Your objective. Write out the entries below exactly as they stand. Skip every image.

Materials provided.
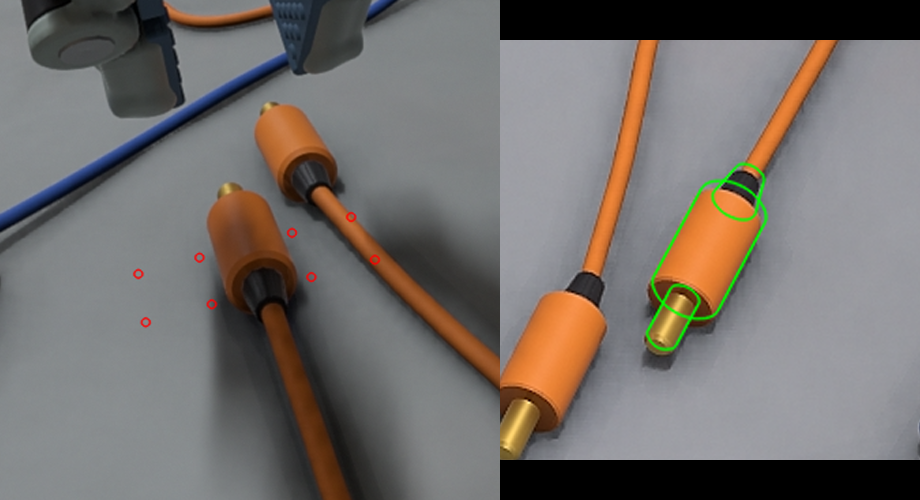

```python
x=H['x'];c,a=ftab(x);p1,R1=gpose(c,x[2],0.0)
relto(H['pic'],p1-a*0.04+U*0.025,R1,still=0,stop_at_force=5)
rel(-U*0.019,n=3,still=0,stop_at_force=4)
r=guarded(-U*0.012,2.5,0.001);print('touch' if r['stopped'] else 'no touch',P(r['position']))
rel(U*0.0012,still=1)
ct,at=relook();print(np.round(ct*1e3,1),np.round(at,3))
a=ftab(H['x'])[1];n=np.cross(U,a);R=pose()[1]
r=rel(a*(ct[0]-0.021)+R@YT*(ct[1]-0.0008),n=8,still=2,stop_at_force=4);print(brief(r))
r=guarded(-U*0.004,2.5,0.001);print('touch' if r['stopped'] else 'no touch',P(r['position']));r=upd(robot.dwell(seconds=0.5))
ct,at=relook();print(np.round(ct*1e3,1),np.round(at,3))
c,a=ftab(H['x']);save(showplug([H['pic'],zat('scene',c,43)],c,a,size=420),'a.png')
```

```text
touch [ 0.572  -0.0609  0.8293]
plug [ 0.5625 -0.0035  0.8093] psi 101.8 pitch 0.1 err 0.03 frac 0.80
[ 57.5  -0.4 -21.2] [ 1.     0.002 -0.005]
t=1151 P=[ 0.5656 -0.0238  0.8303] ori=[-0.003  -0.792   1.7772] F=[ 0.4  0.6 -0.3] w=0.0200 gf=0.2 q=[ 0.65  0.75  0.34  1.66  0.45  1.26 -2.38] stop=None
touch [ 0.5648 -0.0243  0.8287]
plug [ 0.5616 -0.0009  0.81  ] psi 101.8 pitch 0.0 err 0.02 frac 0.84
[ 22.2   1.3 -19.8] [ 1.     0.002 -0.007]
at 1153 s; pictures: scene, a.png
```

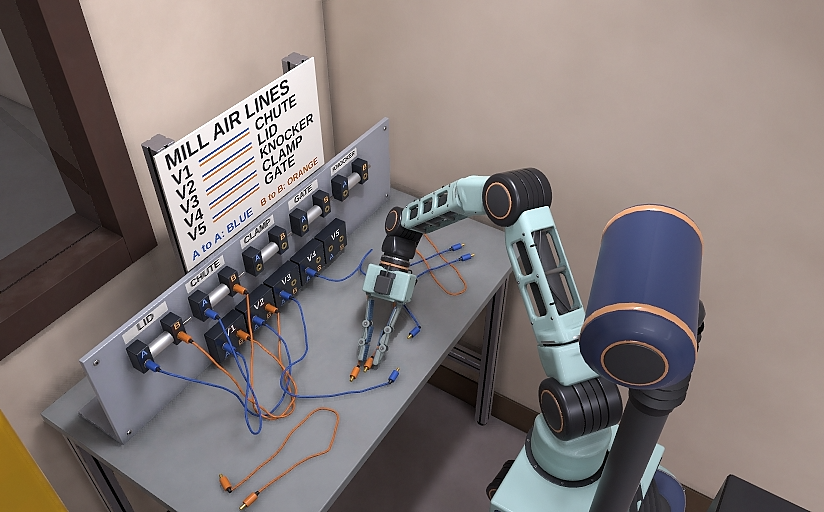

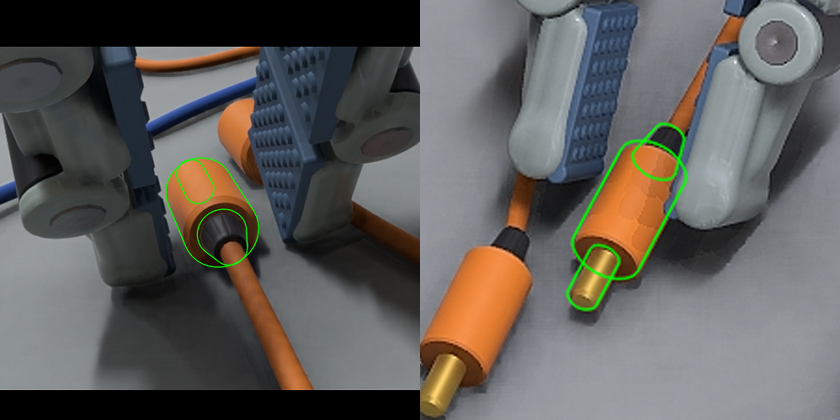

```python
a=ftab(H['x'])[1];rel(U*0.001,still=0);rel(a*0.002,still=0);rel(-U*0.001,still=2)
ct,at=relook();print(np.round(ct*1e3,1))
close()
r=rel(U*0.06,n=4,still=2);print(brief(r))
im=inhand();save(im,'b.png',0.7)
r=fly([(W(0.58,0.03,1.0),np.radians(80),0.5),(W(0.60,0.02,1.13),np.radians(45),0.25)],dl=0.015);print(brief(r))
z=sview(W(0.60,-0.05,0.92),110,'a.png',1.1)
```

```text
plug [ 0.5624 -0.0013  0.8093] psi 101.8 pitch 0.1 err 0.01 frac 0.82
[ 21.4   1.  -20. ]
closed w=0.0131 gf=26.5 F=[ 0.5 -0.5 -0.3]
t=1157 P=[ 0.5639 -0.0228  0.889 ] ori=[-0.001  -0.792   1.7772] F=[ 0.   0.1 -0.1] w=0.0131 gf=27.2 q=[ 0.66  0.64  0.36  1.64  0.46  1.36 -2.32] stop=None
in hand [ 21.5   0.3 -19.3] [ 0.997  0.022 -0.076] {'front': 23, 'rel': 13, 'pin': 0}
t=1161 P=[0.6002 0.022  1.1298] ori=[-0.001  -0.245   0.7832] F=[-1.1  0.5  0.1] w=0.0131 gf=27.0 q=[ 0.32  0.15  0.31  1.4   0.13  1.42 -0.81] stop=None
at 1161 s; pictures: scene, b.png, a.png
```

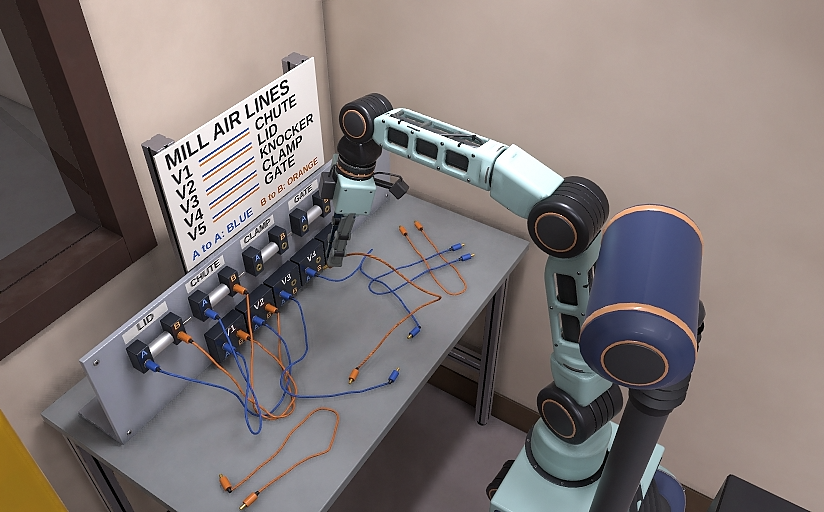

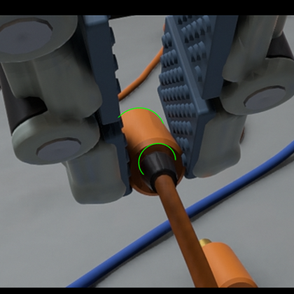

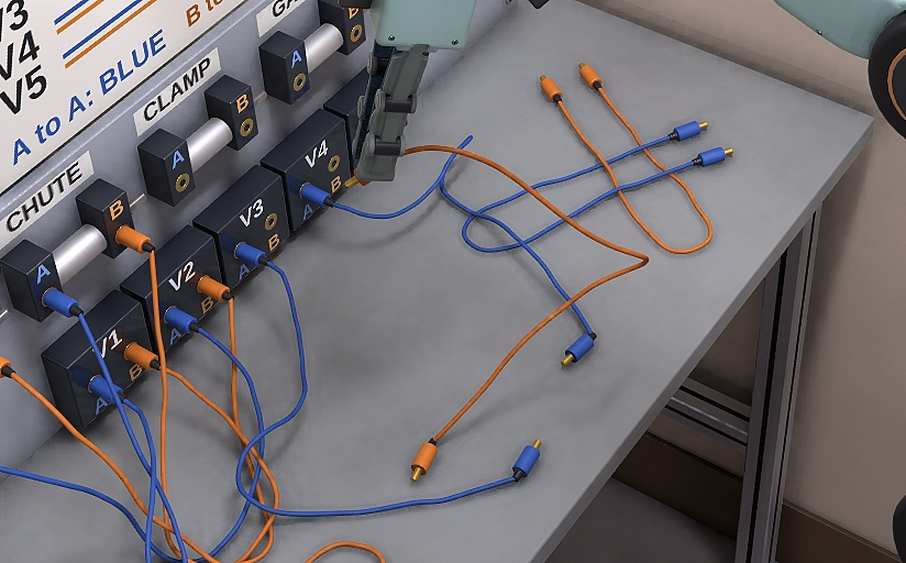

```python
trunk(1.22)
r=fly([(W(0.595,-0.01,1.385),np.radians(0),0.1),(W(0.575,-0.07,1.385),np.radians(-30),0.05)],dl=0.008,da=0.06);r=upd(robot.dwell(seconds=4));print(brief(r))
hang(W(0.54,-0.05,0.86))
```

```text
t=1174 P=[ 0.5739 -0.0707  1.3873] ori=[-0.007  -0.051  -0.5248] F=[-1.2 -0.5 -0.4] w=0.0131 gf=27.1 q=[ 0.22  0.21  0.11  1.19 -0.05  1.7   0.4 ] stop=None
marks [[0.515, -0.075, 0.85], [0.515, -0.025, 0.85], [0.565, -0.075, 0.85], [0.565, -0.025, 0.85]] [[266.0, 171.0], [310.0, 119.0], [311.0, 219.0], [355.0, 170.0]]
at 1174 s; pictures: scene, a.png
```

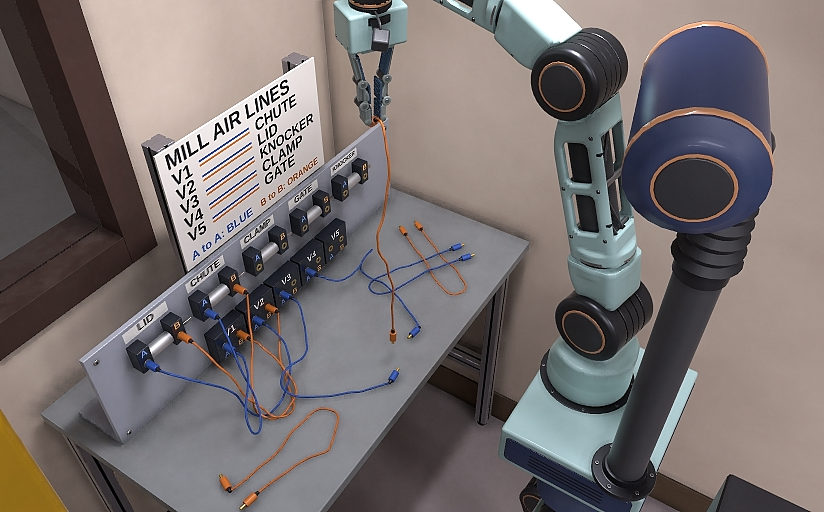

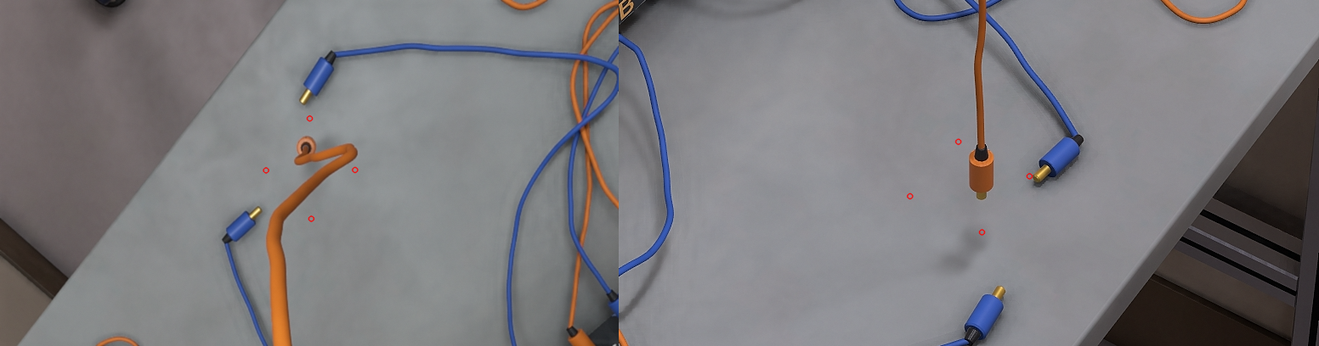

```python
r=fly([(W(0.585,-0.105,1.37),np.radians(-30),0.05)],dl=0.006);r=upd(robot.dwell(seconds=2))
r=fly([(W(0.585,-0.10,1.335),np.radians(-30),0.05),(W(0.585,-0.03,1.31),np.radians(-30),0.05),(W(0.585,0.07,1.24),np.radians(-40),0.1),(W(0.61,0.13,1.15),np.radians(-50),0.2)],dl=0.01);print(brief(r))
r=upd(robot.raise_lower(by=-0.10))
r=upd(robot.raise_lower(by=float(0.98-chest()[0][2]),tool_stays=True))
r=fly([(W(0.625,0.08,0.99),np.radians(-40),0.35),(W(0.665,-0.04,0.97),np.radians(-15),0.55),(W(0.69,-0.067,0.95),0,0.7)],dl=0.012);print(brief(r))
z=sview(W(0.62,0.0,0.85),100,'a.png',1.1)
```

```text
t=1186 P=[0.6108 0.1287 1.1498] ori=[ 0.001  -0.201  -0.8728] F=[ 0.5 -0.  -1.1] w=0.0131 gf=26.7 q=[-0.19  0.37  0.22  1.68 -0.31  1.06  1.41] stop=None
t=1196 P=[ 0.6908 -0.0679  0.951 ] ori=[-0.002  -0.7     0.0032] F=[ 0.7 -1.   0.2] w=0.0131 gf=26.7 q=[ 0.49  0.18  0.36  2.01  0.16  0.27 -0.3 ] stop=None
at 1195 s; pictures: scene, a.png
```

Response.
```python
x=H['x'];c,a=ftab(x);p1,R1=gpose(c,x[2],0.0)
relto(H['pic'],p1-a*0.04+U*0.025,R1,still=0,stop_at_force=5)
rel(-U*0.019,n=3,still=0,stop_at_force=4)
r=guarded(-U*0.012,2.5,0.001);print('touch' if r['stopped'] else 'no touch',P(r['position']))
rel(U*0.0012,still=1)
ct,at=relook();print(np.round(ct*1e3,1),np.round(at,3))
a=ftab(H['x'])[1];n=np.cross(U,a);R=pose()[1]
r=rel(a*(ct[0]-0.021)+R@YT*(ct[1]-0.0008),n=8,still=2,stop_at_force=4);print(brief(r))
r=guarded(-U*0.004,2.5,0.001);print('touch' if r['stopped'] else 'no touch',P(r['position']));r=upd(robot.dwell(seconds=0.5))
ct,at=relook();print(np.round(ct*1e3,1),np.round(at,3))
c,a=ftab(H['x']);save(showplug([H['pic'],zat('scene',c,43)],c,a,size=420),'a.png')
```

```text
touch [ 0.572  -0.0609  0.8293]
plug [ 0.5625 -0.0035  0.8093] psi 101.8 pitch 0.1 err 0.03 frac 0.80
[ 57.5  -0.4 -21.2] [ 1.     0.002 -0.005]
t=1151 P=[ 0.5656 -0.0238  0.8303] ori=[-0.003  -0.792   1.7772] F=[ 0.4  0.6 -0.3] w=0.0200 gf=0.2 q=[ 0.65  0.75  0.34  1.66  0.45  1.26 -2.38] stop=None
touch [ 0.5648 -0.0243  0.8287]
plug [ 0.5616 -0.0009  0.81  ] psi 101.8 pitch 0.0 err 0.02 frac 0.84
[ 22.2   1.3 -19.8] [ 1.     0.002 -0.007]
at 1153 s; pictures: scene, a.png
```



```python
a=ftab(H['x'])[1];rel(U*0.001,still=0);rel(a*0.002,still=0);rel(-U*0.001,still=2)
ct,at=relook();print(np.round(ct*1e3,1))
close()
r=rel(U*0.06,n=4,still=2);print(brief(r))
im=inhand();save(im,'b.png',0.7)
r=fly([(W(0.58,0.03,1.0),np.radians(80),0.5),(W(0.60,0.02,1.13),np.radians(45),0.25)],dl=0.015);print(brief(r))
z=sview(W(0.60,-0.05,0.92),110,'a.png',1.1)
```

```text
plug [ 0.5624 -0.0013  0.8093] psi 101.8 pitch 0.1 err 0.01 frac 0.82
[ 21.4   1.  -20. ]
closed w=0.0131 gf=26.5 F=[ 0.5 -0.5 -0.3]
t=1157 P=[ 0.5639 -0.0228  0.889 ] ori=[-0.001  -0.792   1.7772] F=[ 0.   0.1 -0.1] w=0.0131 gf=27.2 q=[ 0.66  0.64  0.36  1.64  0.46  1.36 -2.32] stop=None
in hand [ 21.5   0.3 -19.3] [ 0.997  0.022 -0.076] {'front': 23, 'rel': 13, 'pin': 0}
t=1161 P=[0.6002 0.022  1.1298] ori=[-0.001  -0.245   0.7832] F=[-1.1  0.5  0.1] w=0.0131 gf=27.0 q=[ 0.32  0.15  0.31  1.4   0.13  1.42 -0.81] stop=None
at 1161 s; pictures: scene, b.png, a.png
```




```python
trunk(1.22)
r=fly([(W(0.595,-0.01,1.385),np.radians(0),0.1),(W(0.575,-0.07,1.385),np.radians(-30),0.05)],dl=0.008,da=0.06);r=upd(robot.dwell(seconds=4));print(brief(r))
hang(W(0.54,-0.05,0.86))
```

```text
t=1174 P=[ 0.5739 -0.0707  1.3873] ori=[-0.007  -0.051  -0.5248] F=[-1.2 -0.5 -0.4] w=0.0131 gf=27.1 q=[ 0.22  0.21  0.11  1.19 -0.05  1.7   0.4 ] stop=None
marks [[0.515, -0.075, 0.85], [0.515, -0.025, 0.85], [0.565, -0.075, 0.85], [0.565, -0.025, 0.85]] [[266.0, 171.0], [310.0, 119.0], [311.0, 219.0], [355.0, 170.0]]
at 1174 s; pictures: scene, a.png
```



```python
r=fly([(W(0.585,-0.105,1.37),np.radians(-30),0.05)],dl=0.006);r=upd(robot.dwell(seconds=2))
r=fly([(W(0.585,-0.10,1.335),np.radians(-30),0.05),(W(0.585,-0.03,1.31),np.radians(-30),0.05),(W(0.585,0.07,1.24),np.radians(-40),0.1),(W(0.61,0.13,1.15),np.radians(-50),0.2)],dl=0.01);print(brief(r))
r=upd(robot.raise_lower(by=-0.10))
r=upd(robot.raise_lower(by=float(0.98-chest()[0][2]),tool_stays=True))
r=fly([(W(0.625,0.08,0.99),np.radians(-40),0.35),(W(0.665,-0.04,0.97),np.radians(-15),0.55),(W(0.69,-0.067,0.95),0,0.7)],dl=0.012);print(brief(r))
z=sview(W(0.62,0.0,0.85),100,'a.png',1.1)
```

```text
t=1186 P=[0.6108 0.1287 1.1498] ori=[ 0.001  -0.201  -0.8728] F=[ 0.5 -0.  -1.1] w=0.0131 gf=26.7 q=[-0.19  0.37  0.22  1.68 -0.31  1.06  1.41] stop=None
t=1196 P=[ 0.6908 -0.0679  0.951 ] ori=[-0.002  -0.7     0.0032] F=[ 0.7 -1.   0.2] w=0.0131 gf=26.7 q=[ 0.49  0.18  0.36  2.01  0.16  0.27 -0.3 ] stop=None
at 1195 s; pictures: scene, a.png
```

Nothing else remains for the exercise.